# Why does $\mathbb{Z}$ represent the forgetful functor $U:\mathbf{Grp}\to\mathbf{Set}$

This is from Emily Riehl's Category theory in context

The forgetful functor $$U:\mathbf{Grp}\to\mathbf{Set}$$ is represented by the group $$\mathbb{Z}$$ thanks to the natural isomorphism $$\alpha:\mathbf{Grp}(\mathbb{Z},-)\cong U$$ whose components are the isomorphisms \begin{align} \alpha_G:\mathbf{Grp}(\mathbb{Z},G) & \longrightarrow UG\\ \big[f:\mathbb{Z}\to G\big] & \longmapsto f(1) \end{align} My impression is that if some group $$A$$ were to represent the functor $$U$$ it should have some distinguished element we could attach all the information to. If the group $$A$$ doesn't have such element then the only "reasonable" map $$\mathbf{Grp}(A,G)\to UG$$ would be $$\big[f:A\to G\big]\mapsto f(id_A)$$ and that does not define an isomorphism. The only groups having a "distinguished element" that come to mind are the cyclic groups and their generators.

But then, why $$\mathbb{Z}$$? Doesn't every (non trivial) cyclic group work? Given the cyclic group $$\mathbb{Z}_n$$, the components \begin{align} \alpha_A:\mathbf{Grp}(\mathbb{Z_n},G) & \longrightarrow UG\\ \big[f:\mathbb{Z}_n\to G\big] & \longmapsto f(1) \end{align} are isomorphisms: if $$f(1)=\alpha_A(f)=\alpha_A(g)=g(1)$$ then, for every $$m\in\mathbb{Z}_n$$ $$f(m)=f(1)+\cdots+f(1)=g(1)+\cdots+g(1)=g(m)$$ so that $$g\equiv f$$ and for every $$g\in UG$$ there exists a unique $$f_g:\mathbb{Z}_n\to G$$ such that $$f_g(1)=g$$.

Where am I wrong? Could it be that $$\mathbb{Z}=\langle1\rangle$$ is the only cyclic group with only one generator while $$\mathbb{Z}_n=\langle1\rangle=\langle n-1\rangle$$ for every $$n$$? If so, why? It doesn't seem very important to the problem.

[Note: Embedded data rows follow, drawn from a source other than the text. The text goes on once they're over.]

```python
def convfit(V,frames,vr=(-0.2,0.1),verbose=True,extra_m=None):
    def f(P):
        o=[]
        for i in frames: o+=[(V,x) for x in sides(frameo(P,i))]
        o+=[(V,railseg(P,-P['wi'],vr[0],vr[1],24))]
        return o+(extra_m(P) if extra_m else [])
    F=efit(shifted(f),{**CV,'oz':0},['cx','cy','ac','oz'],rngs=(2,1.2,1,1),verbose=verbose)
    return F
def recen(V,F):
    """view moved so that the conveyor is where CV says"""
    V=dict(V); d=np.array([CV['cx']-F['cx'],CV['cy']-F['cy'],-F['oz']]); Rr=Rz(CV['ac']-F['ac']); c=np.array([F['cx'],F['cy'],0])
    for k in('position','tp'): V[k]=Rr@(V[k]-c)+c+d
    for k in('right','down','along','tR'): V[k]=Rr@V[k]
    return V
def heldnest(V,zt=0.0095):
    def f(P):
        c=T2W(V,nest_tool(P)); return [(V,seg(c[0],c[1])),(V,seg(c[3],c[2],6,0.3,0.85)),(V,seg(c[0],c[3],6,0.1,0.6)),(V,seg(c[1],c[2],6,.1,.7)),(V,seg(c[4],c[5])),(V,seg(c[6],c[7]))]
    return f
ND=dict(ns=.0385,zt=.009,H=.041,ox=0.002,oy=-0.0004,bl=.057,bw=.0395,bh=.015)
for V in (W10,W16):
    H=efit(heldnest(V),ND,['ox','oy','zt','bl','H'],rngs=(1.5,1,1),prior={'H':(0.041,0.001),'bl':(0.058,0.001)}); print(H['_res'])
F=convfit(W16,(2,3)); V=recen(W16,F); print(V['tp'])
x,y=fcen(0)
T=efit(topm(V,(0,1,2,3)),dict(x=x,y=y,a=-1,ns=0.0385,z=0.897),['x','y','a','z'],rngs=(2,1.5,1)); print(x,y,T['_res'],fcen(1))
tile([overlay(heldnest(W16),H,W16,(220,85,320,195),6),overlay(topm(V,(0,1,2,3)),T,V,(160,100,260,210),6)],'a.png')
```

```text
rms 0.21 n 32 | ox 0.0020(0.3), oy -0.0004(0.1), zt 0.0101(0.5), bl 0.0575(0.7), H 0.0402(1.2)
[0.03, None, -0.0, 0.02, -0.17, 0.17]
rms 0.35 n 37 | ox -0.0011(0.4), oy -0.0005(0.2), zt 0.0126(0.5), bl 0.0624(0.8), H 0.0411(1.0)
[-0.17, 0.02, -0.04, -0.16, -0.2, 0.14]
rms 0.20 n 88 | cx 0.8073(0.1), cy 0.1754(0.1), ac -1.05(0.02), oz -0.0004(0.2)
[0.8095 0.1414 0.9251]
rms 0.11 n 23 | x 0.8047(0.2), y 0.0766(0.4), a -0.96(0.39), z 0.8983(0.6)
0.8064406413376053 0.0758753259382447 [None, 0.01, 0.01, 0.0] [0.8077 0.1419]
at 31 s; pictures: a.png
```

Take $$G=\Bbb Z$$. Then the only element of $${\bf Grp}(\Bbb{Z}_m,\Bbb Z)$$ is the zero map. But $$U\Bbb Z$$ has rather more than one element.
• so the problem is that defining only the image of $1\in\mathbb{Z}_n$ does not necessarily define a homomorphism $\mathbb{Z}_n\to$something ?? – Pedro Mar 27 '19 at 20:58
• @Pedro Exactly. For a homomorphism $f: \mathbb Z_n \rightarrow G$ the image of $1 \in \mathbb Z_n$ should have order dividing $n$, for $n\cdot f(1) = f(n\cdot 1) = f(0)$. – lisyarus Mar 27 '19 at 22:54
Let $$S_1 = \{ 1 \}$$. Then you have a natural bijection between $$\mathbf{Set}(S_1,UG)$$ and $$UG$$. Moreover, for any set $$S$$, you have a natural bijection between $$\mathbf{Set}(S,UG)$$ and $$\mathbf{Grp}(F(S),G)$$, where $$F(S)$$ is the free group with basis $$S$$. This is the universal property of the free group generated by $$S$$. But $$F(S_1)$$ is nothing else than the infinite cyclic group with one generator $$1$$.
When you have an adjunction $$\mathsf{F}: \mathsf{Set} \leftrightarrows \mathsf{K}: \mathsf{U},$$ where $$\mathsf{U}$$ is a forgetful like functor, $$\mathsf{U}$$ is always representable. This is due to a very specific entanglement that is characteristic of the category of sets (and in general will kinda apply for $$\mathcal{V}$$ in $$\mathcal{V}$$-$$\mathsf{Cat}$$ when $$\mathcal{V}$$ is monoidal closed). In fact $$\mathsf{U}(\_) \cong \mathsf{Set}(1, \mathsf{U}(\_)) = \mathsf{K}(\mathsf{F}1, (\_)),$$ and thus the forgetful functor is representable and is represented by the free algebra over the one element set. This is evident when $$\mathsf{K}$$ is $$\mathsf{R}$$-$$\mathsf{Mod}$$, groups, monoids and algebraic structures in general.